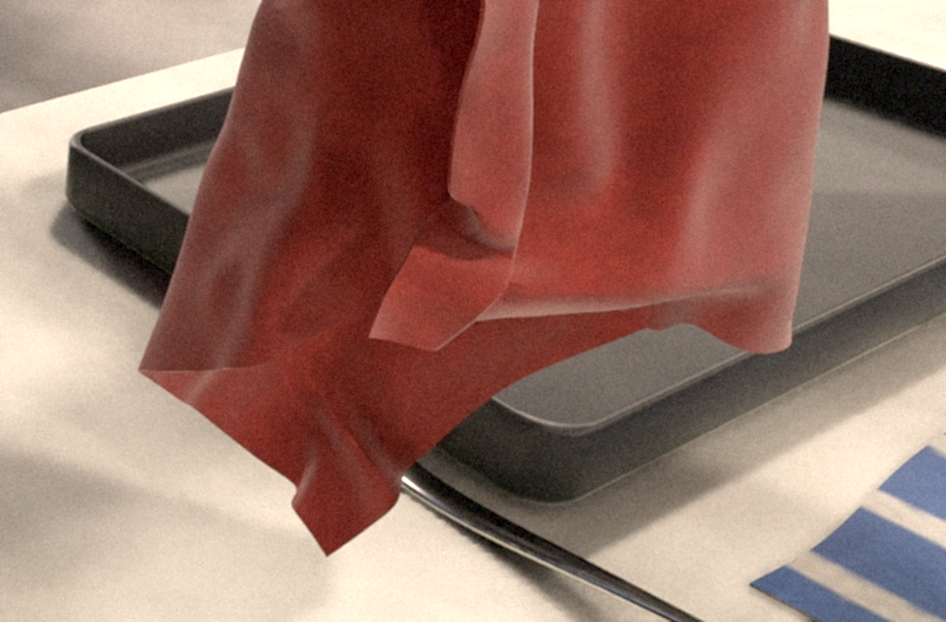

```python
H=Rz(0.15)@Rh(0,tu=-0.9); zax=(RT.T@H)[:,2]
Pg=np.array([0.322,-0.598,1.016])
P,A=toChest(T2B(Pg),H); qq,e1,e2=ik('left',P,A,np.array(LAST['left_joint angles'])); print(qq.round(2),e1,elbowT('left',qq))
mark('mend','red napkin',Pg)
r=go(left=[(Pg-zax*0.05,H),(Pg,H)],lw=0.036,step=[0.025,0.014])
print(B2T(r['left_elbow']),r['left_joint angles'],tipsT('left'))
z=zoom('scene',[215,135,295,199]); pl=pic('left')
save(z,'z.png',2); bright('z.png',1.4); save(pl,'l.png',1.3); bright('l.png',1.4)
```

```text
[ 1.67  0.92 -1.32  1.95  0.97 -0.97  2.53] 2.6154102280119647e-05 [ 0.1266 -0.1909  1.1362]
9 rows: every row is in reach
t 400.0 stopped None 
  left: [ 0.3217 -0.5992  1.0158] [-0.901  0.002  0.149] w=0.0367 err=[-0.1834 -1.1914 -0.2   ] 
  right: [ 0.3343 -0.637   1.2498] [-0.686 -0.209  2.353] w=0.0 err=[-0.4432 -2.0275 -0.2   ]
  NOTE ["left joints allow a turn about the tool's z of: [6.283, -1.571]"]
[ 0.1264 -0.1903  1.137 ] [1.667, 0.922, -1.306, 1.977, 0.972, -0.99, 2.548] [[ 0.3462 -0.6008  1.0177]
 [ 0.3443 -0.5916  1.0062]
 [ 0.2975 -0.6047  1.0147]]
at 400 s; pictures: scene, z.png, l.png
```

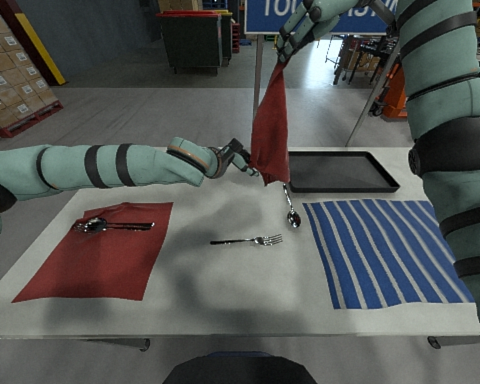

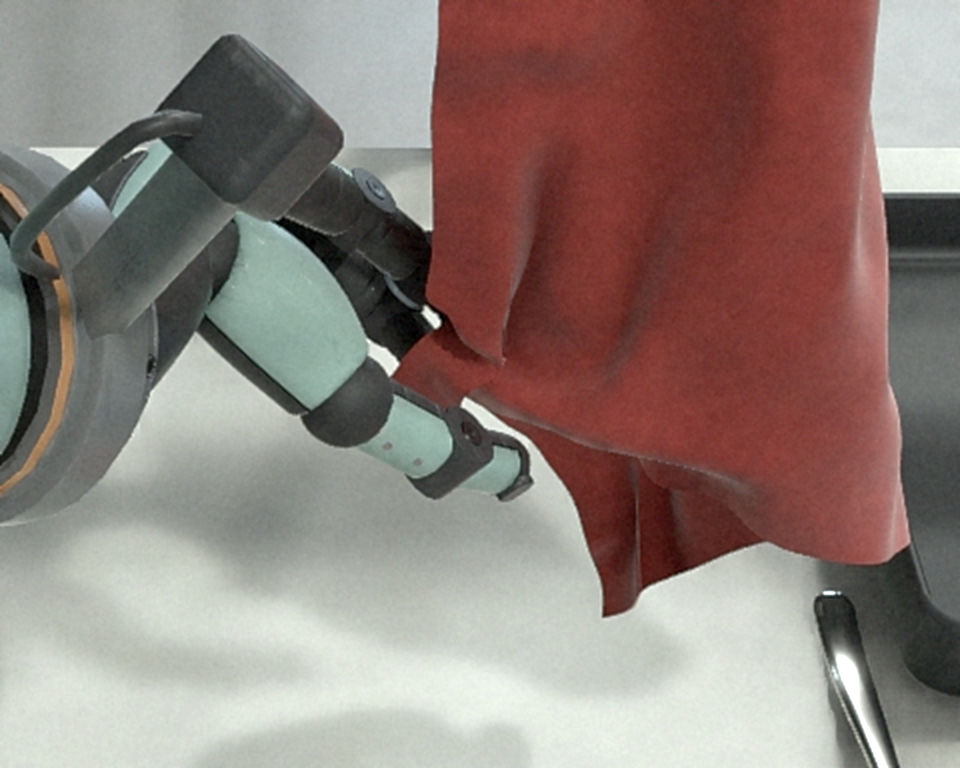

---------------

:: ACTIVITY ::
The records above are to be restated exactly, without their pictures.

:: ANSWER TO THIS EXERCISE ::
```python
H=Rz(0.15)@Rh(0,tu=-0.9); zax=(RT.T@H)[:,2]
Pg=np.array([0.322,-0.598,1.016])
P,A=toChest(T2B(Pg),H); qq,e1,e2=ik('left',P,A,np.array(LAST['left_joint angles'])); print(qq.round(2),e1,elbowT('left',qq))
mark('mend','red napkin',Pg)
r=go(left=[(Pg-zax*0.05,H),(Pg,H)],lw=0.036,step=[0.025,0.014])
print(B2T(r['left_elbow']),r['left_joint angles'],tipsT('left'))
z=zoom('scene',[215,135,295,199]); pl=pic('left')
save(z,'z.png',2); bright('z.png',1.4); save(pl,'l.png',1.3); bright('l.png',1.4)
```

```text
[ 1.67  0.92 -1.32  1.95  0.97 -0.97  2.53] 2.6154102280119647e-05 [ 0.1266 -0.1909  1.1362]
9 rows: every row is in reach
t 400.0 stopped None 
  left: [ 0.3217 -0.5992  1.0158] [-0.901  0.002  0.149] w=0.0367 err=[-0.1834 -1.1914 -0.2   ] 
  right: [ 0.3343 -0.637   1.2498] [-0.686 -0.209  2.353] w=0.0 err=[-0.4432 -2.0275 -0.2   ]
  NOTE ["left joints allow a turn about the tool's z of: [6.283, -1.571]"]
[ 0.1264 -0.1903  1.137 ] [1.667, 0.922, -1.306, 1.977, 0.972, -0.99, 2.548] [[ 0.3462 -0.6008  1.0177]
 [ 0.3443 -0.5916  1.0062]
 [ 0.2975 -0.6047  1.0147]]
at 400 s; pictures: scene, z.png, l.png
```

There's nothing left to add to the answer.